Defense Date

5-8-2025

Graduation Date

Winter 12-19-2025

Availability

Immediate Access

Submission Type

dissertation

Degree Name

PhD

Department

Health Care Ethics

School

McAnulty College and Graduate School of Liberal Arts

Committee Chair

Joris Gielen, PhD

Committee Member

Gerard Magill, PhD

Committee Member

Peter Osuji, PhD

Keywords

race-based medicine, precision medicine, technique, race in medicine, ethics of race

Abstract

This dissertation proposes that race-based medicine acts as a form of structural racism that is ethically indefensible.
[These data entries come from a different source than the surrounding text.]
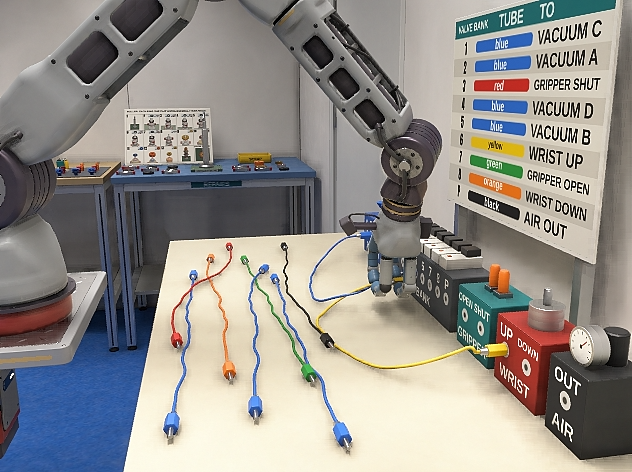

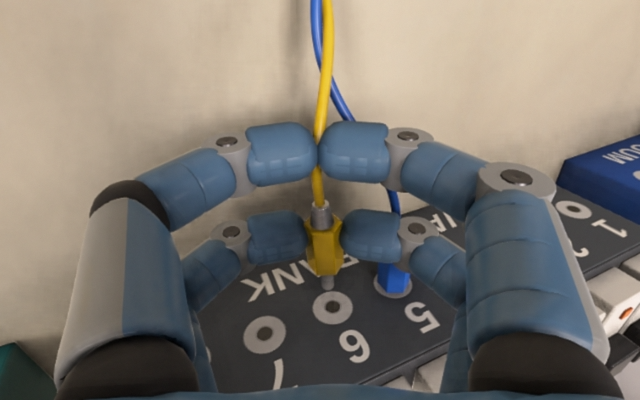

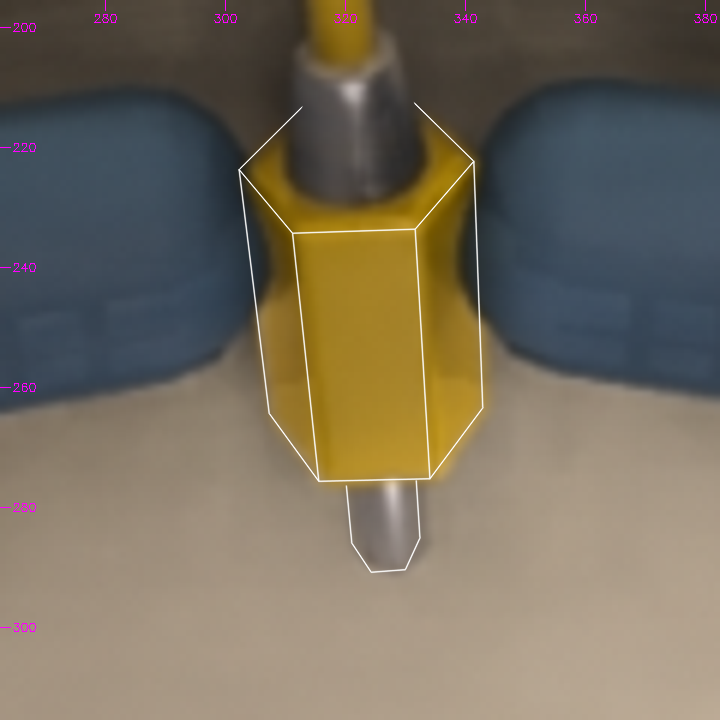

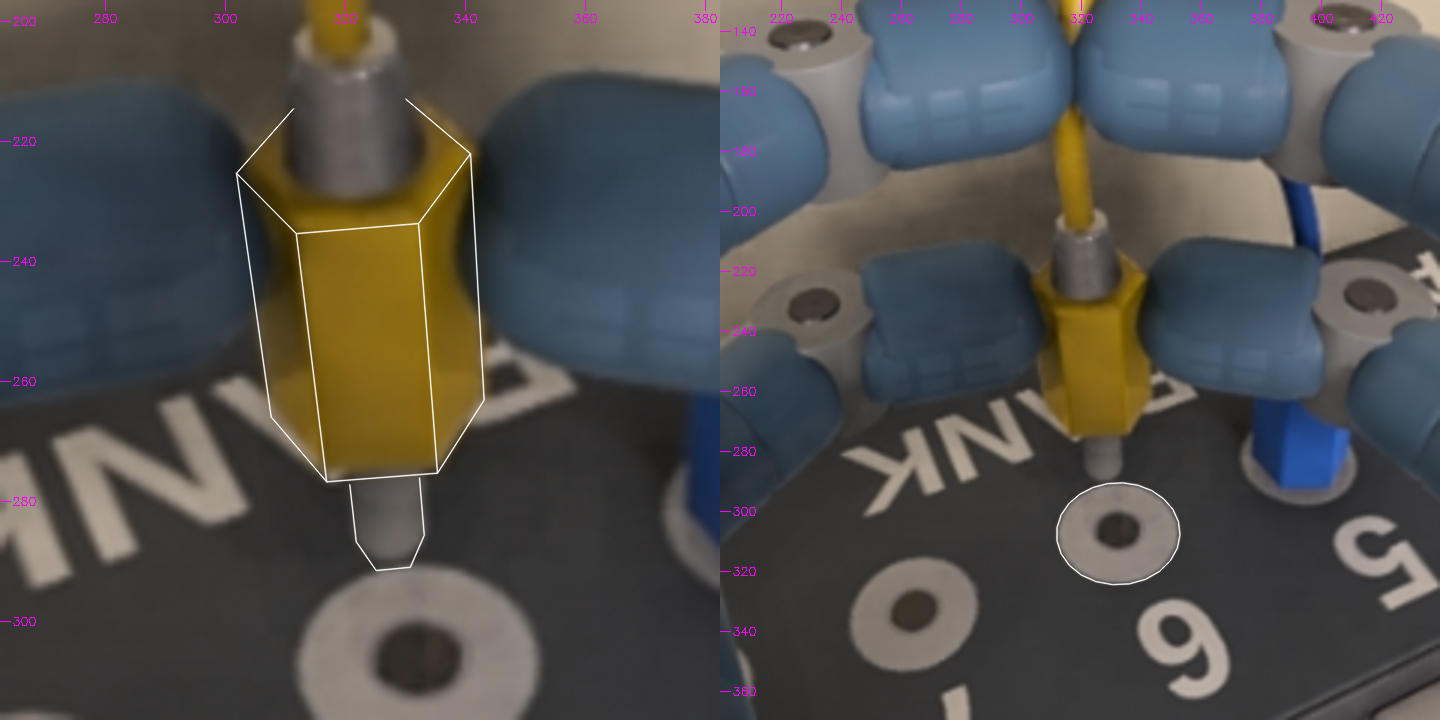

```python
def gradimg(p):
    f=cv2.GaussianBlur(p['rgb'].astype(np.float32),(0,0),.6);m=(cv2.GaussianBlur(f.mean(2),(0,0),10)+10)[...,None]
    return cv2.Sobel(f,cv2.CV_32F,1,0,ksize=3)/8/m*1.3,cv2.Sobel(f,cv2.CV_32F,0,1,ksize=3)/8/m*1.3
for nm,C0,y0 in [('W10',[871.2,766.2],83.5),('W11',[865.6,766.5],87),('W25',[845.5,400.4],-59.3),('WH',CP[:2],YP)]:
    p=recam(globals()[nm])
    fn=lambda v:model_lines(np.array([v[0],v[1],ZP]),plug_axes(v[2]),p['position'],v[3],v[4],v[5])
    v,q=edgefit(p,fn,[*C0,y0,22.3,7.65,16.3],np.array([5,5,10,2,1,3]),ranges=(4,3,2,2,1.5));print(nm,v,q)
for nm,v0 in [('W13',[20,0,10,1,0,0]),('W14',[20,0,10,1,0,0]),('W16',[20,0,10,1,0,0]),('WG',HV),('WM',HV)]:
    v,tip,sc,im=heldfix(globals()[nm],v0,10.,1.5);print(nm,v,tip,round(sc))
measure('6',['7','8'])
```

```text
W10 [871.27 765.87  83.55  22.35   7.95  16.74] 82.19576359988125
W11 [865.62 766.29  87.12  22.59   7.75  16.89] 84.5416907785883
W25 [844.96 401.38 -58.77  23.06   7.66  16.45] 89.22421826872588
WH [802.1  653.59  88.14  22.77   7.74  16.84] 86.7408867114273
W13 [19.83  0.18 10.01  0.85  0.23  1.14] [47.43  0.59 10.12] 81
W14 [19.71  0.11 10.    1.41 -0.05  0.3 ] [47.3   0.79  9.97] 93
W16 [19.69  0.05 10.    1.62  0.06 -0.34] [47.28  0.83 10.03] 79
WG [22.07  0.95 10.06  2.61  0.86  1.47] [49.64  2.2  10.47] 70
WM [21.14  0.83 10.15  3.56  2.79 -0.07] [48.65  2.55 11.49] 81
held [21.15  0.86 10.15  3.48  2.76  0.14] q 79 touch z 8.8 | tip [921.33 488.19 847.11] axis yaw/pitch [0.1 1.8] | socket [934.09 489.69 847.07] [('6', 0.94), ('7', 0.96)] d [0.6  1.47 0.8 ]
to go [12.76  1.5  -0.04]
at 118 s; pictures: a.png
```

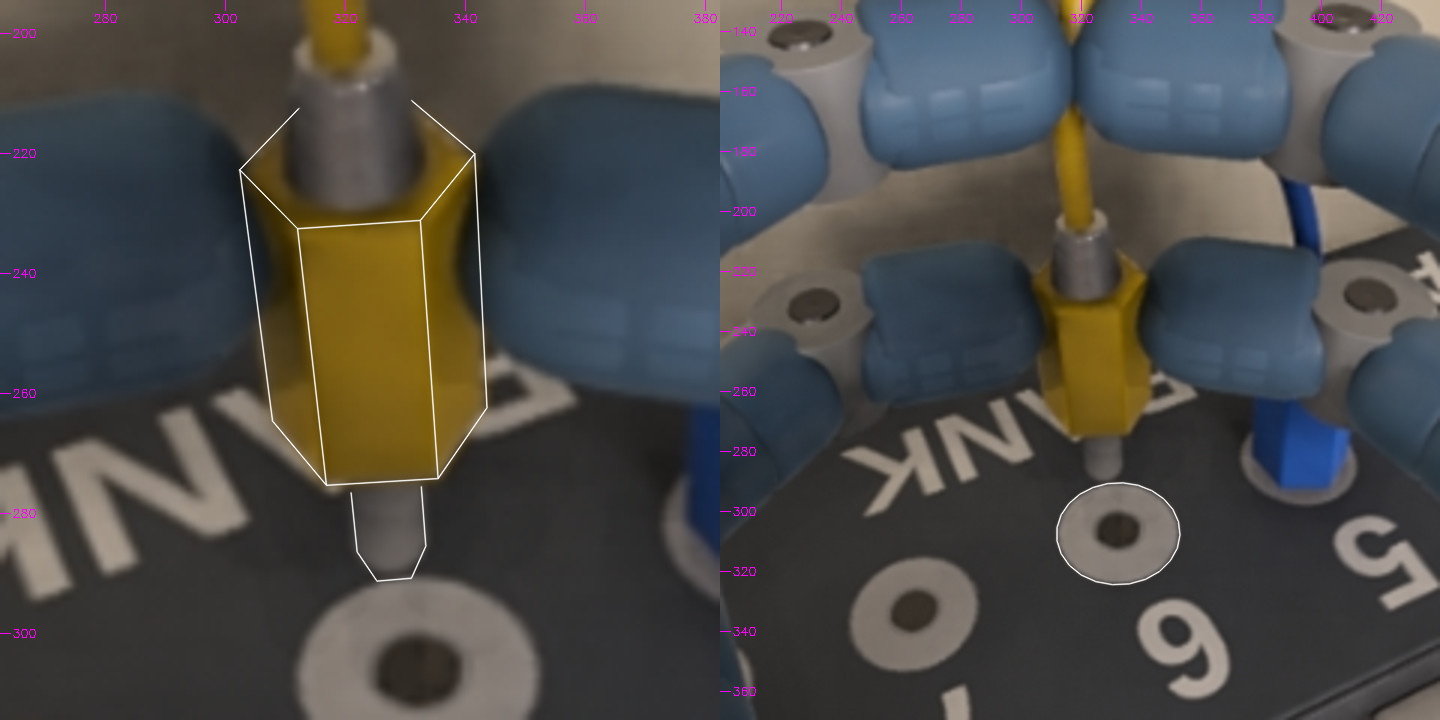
While it may be claimed to be a neutral diagnostic tool, the medical use of race as a biological proxy only further enforces the very hierarchies it purports to remediate, reinscribing inequity from conception to death. Building off Jacques Ellul’s work on Technique, we interpret race-based medicine as a self-perpetuating system that values procedural expediency over moral accountability. In nine chapters, the analysis follows the ways this technique is manifested in genetics and assisted reproduction, where commodified racial selection preserves social hierarchies; in maternal mortality and pain treatment, where implicit bias and paternalism render minority suffering invisible; and in research ethics and medical education, where race continues to structure inquiry and pedagogy. Taken together, these practices create a resilient architecture of inequality that warps the science and the ethics of care. Viewing this from a bioethical perspective, this dissertation shows how the persistence of racial categorization is incompatible with the principles of justice, autonomy, and nonmaleficence. It concludes by advocating for a two-tiered reform: a microethical emphasis on clinician-patient communication as an immediate corrective, and a gradual shift toward precision medicine based on genetic individuality, rather than racial typology. In the end, this study recasts race-based medicine not as a matter of scientific advancement, but as a moral failure that must be dismantled if medicine is to serve all patients equitably and with integrity.